C’est précisément cette reconnaissance que freine l’annulation partielle du décret sur l’infirmier référent. Et derrière elle, une vision hiérarchique et figée du système de soins, dans laquelle la coordination reste un monopole médical, et les autres professionnels sont tolérés mais pas pleinement associés.

Le Conseil de l’Ordre des médecins ne s’en cache pas : il a d’ores et déjà engagé un nouveau recours contre l’arrêté d’avril 2025, qui élargit le champ de prescription des infirmières en pratique avancée IPA. Une stratégie d’entrave méthodique, dans laquelle chaque texte infirmier devient une cible juridique.

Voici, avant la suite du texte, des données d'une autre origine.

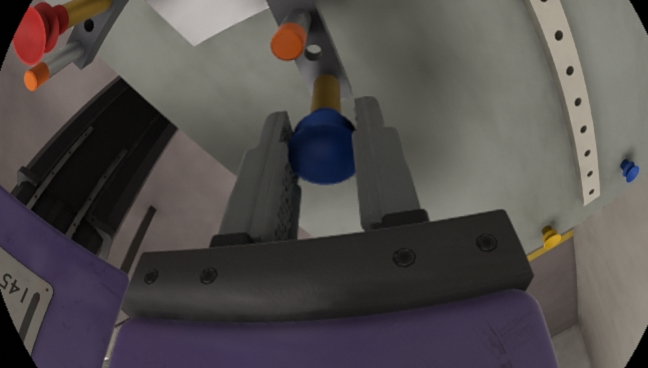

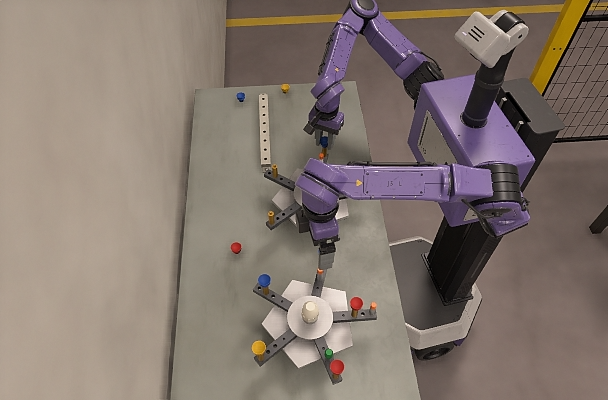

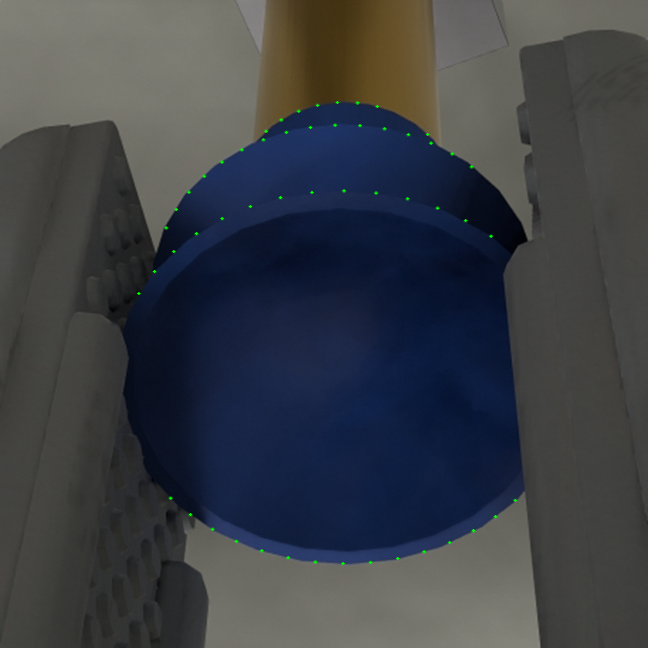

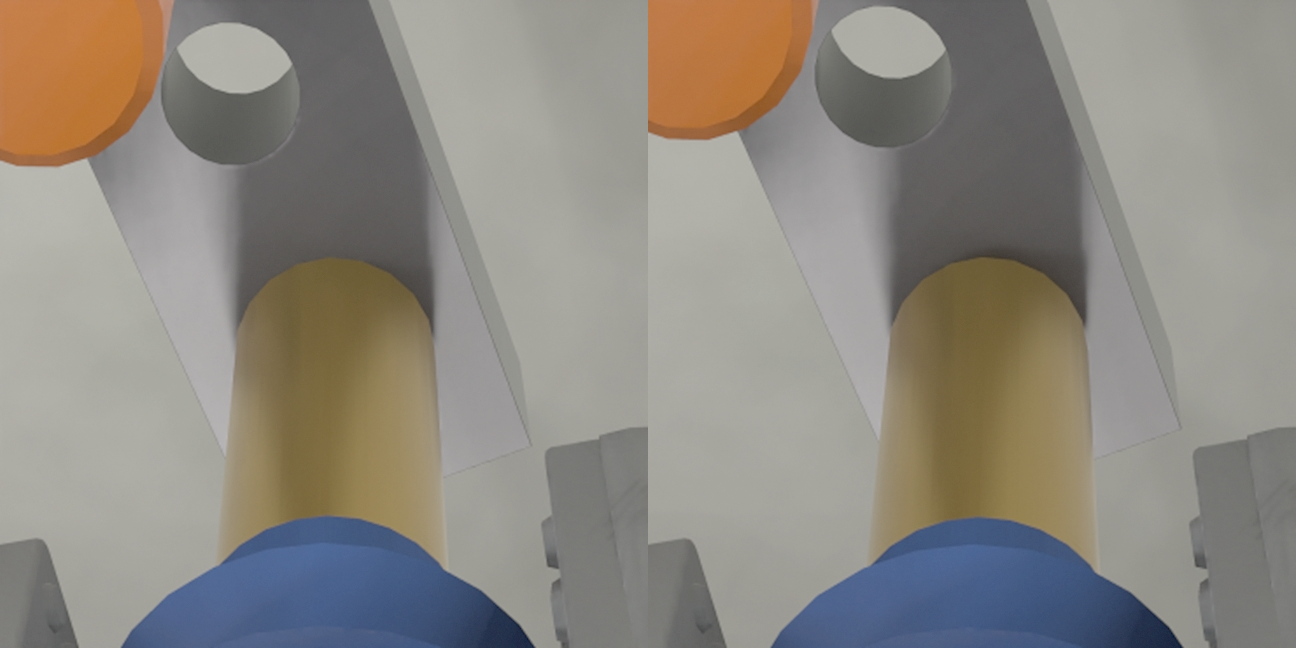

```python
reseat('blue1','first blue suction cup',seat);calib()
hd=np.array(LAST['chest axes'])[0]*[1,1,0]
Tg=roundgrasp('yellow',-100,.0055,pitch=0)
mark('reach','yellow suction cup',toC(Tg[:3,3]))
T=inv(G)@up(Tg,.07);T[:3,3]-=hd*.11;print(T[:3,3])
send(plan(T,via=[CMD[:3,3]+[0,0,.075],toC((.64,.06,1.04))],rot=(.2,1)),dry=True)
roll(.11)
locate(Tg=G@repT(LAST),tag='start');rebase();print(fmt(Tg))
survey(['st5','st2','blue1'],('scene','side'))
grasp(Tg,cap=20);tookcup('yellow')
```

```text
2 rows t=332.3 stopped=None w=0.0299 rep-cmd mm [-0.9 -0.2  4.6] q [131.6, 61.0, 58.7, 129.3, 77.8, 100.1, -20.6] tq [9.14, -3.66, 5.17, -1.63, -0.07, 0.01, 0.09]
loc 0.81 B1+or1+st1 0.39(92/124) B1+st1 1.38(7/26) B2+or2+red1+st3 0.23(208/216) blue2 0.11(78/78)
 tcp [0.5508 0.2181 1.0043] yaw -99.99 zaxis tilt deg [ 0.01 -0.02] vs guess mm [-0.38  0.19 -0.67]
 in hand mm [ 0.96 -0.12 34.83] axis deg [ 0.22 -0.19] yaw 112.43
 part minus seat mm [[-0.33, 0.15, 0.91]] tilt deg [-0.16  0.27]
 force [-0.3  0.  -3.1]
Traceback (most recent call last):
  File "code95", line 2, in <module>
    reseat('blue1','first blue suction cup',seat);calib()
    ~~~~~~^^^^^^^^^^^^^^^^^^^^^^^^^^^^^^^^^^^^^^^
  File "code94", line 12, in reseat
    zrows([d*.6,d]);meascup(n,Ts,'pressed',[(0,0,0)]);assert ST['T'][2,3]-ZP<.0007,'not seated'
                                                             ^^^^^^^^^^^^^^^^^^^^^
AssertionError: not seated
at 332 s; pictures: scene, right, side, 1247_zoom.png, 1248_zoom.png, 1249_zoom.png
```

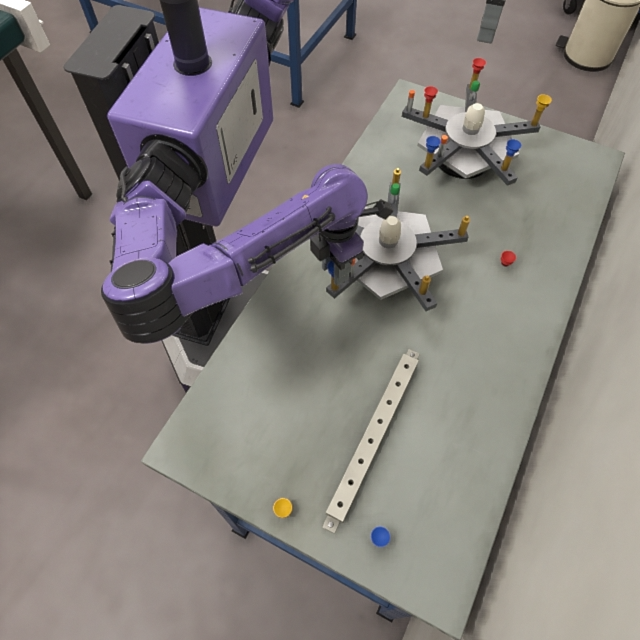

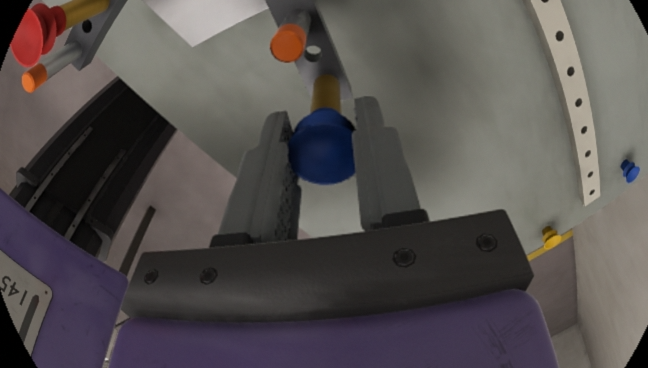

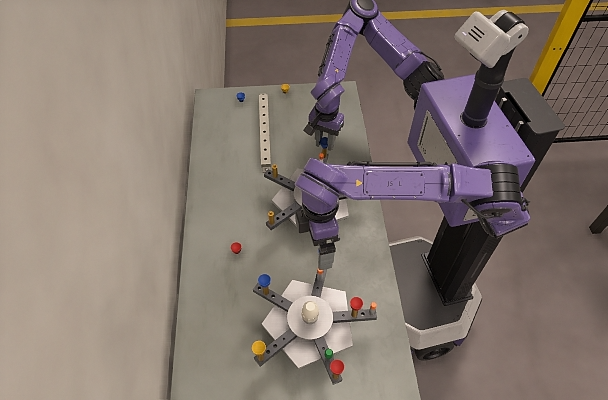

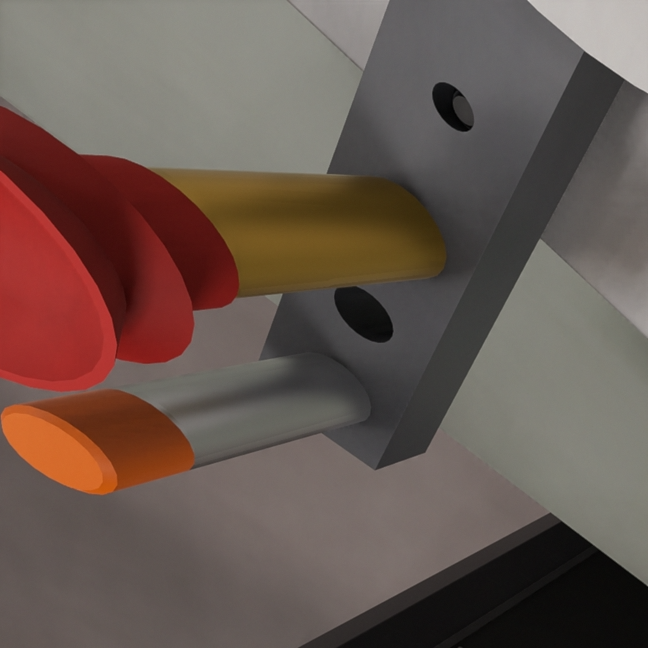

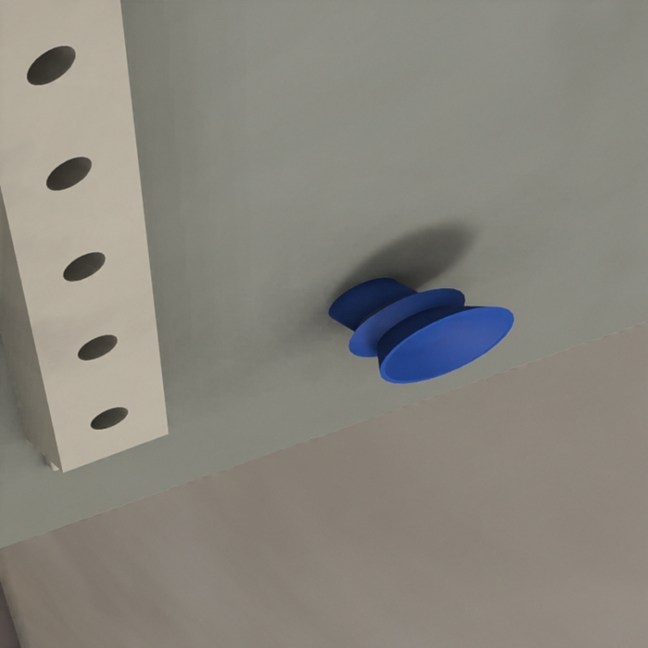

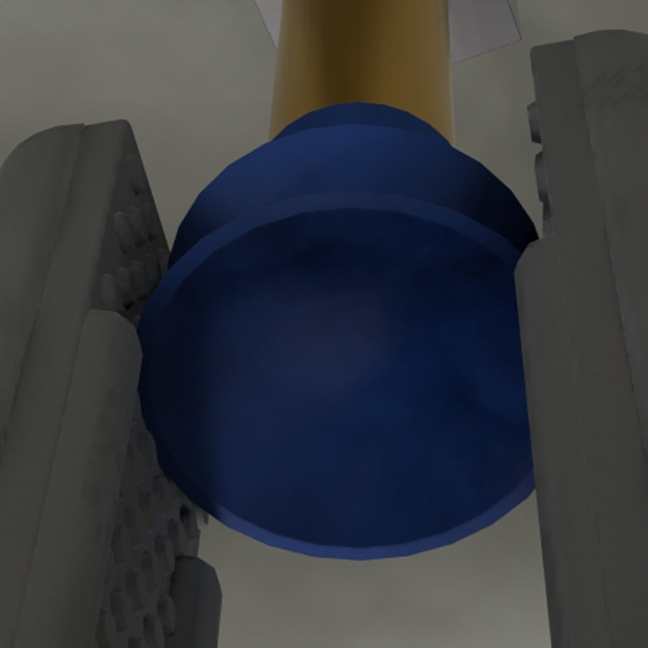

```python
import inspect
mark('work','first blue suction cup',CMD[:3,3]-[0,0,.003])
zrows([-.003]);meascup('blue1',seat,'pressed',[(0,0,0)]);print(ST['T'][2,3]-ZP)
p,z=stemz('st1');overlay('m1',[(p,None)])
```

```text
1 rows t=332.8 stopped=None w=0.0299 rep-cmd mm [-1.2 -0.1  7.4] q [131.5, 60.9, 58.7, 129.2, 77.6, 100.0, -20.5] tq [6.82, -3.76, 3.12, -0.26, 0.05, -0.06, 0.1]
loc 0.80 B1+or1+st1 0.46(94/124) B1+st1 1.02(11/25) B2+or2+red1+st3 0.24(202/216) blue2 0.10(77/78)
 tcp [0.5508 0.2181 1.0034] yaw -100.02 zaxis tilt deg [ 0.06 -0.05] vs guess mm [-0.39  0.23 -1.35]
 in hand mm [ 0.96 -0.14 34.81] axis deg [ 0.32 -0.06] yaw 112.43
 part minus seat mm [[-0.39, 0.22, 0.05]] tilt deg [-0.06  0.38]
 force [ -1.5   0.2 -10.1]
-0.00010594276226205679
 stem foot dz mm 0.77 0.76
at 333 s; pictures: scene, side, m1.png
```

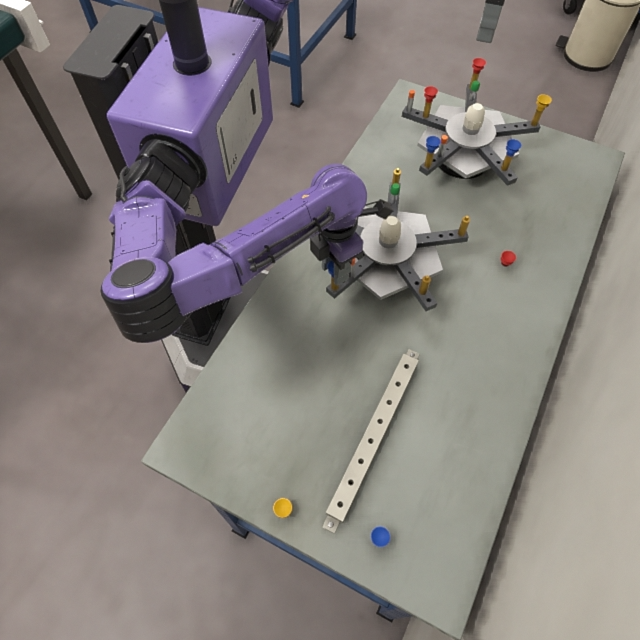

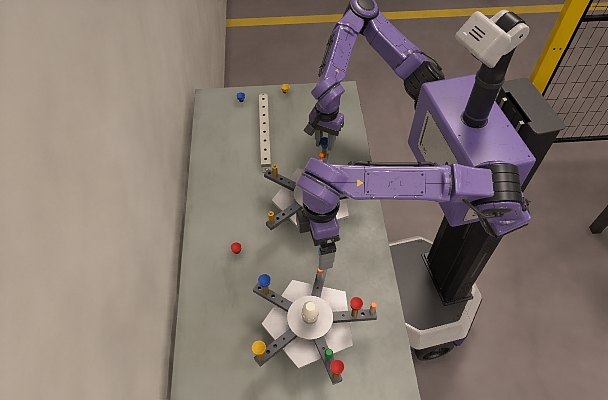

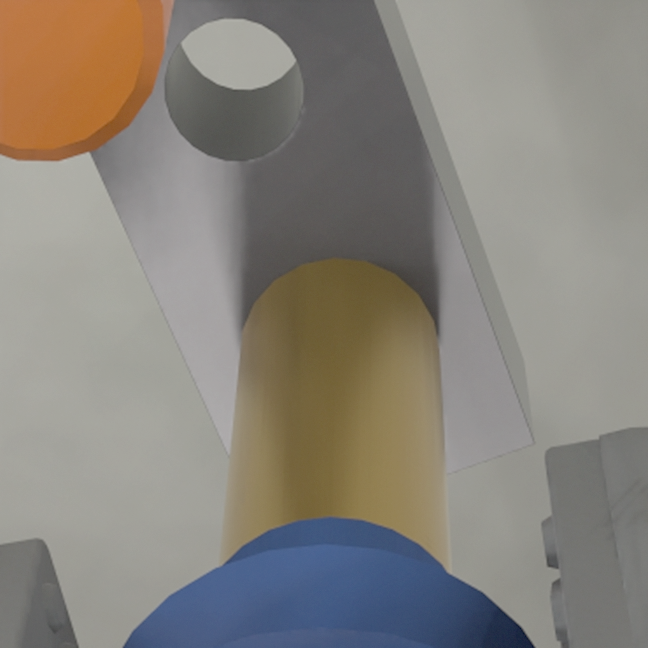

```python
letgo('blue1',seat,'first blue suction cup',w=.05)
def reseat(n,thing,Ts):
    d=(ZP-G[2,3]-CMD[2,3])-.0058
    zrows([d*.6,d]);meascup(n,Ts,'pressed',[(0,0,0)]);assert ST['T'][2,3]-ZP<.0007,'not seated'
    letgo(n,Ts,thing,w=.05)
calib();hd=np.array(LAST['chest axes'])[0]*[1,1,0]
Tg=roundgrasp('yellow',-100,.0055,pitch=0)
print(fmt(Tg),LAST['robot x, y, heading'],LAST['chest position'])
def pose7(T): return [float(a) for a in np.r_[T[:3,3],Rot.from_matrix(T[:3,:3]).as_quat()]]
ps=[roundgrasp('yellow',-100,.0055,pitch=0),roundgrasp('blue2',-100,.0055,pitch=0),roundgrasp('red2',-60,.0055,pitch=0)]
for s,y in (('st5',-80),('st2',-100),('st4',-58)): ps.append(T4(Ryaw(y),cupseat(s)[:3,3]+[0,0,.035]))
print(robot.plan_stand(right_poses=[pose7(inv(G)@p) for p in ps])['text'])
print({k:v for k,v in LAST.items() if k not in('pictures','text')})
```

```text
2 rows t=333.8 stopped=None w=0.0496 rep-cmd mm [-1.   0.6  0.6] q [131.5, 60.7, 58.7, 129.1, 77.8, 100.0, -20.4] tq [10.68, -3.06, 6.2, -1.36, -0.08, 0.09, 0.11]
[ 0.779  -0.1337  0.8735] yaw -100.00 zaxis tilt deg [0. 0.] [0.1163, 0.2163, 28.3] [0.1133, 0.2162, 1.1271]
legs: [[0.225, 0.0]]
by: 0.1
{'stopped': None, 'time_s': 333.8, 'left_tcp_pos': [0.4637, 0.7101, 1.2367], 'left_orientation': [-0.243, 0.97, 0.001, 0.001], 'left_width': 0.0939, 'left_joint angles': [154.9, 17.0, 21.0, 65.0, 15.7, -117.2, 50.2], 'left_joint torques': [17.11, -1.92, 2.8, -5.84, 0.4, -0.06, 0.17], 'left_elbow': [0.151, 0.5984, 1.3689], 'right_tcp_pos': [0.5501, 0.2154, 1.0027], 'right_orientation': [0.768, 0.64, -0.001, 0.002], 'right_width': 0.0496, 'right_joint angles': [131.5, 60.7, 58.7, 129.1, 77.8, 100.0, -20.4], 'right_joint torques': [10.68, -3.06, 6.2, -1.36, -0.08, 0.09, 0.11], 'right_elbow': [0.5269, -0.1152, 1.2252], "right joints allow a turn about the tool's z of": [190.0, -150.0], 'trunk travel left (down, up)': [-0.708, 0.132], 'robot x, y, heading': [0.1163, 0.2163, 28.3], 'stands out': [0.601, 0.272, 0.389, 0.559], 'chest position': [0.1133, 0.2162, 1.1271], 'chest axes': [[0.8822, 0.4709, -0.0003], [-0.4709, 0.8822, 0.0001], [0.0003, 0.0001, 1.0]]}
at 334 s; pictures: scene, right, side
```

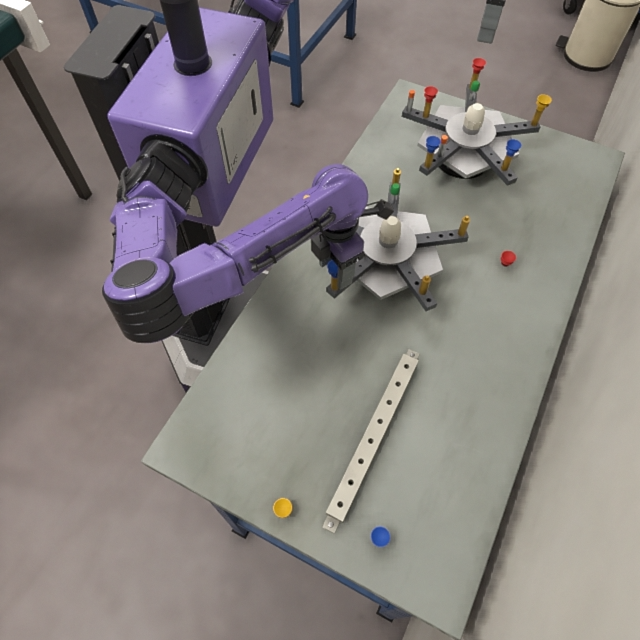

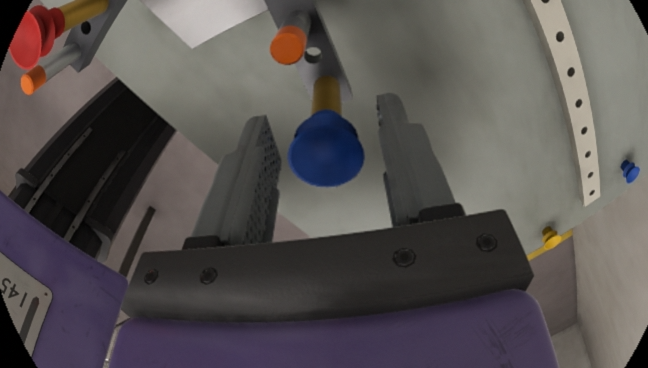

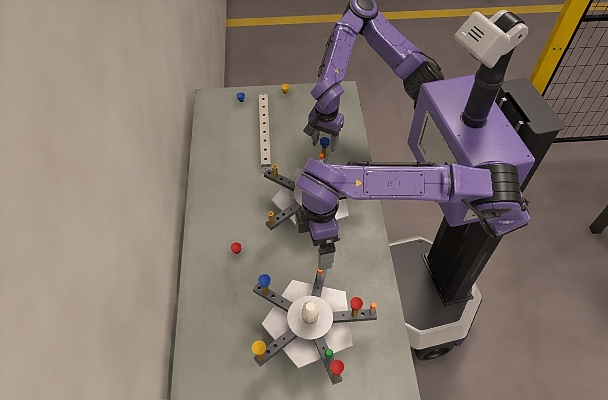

Pourtant, la dynamique est là. Les textes législatifs sont adoptés. Les professionnels sont formés. Les besoins sont criants. Il ne manque plus que la volonté politique d’assumer un changement structurel, et de sécuriser le rôle infirmier dans la coordination.

Ce n’est pas une faveur, mais une réponse à un défi collectif : organiser un système plus accessible, plus fluide, plus humain, en s’appuyant sur les compétences des 640.000 infirmières généralistes. Dans ce système, l’infirmière de famille n’est pas une option : c’est une évidence. C’est une clé pour rendre les parcours plus sûrs, les soins plus proches, les patients mieux accompagnés.

Le ministère doit maintenant reprendre le décret infirmier référent, le consolider, l’élargir. Non pas pour satisfaire une profession, mais pour honorer un engagement envers les usagers. Pour qu’enfin, chacun ait un repère dans le système. Une interlocutrice de confiance. Une infirmière de famille.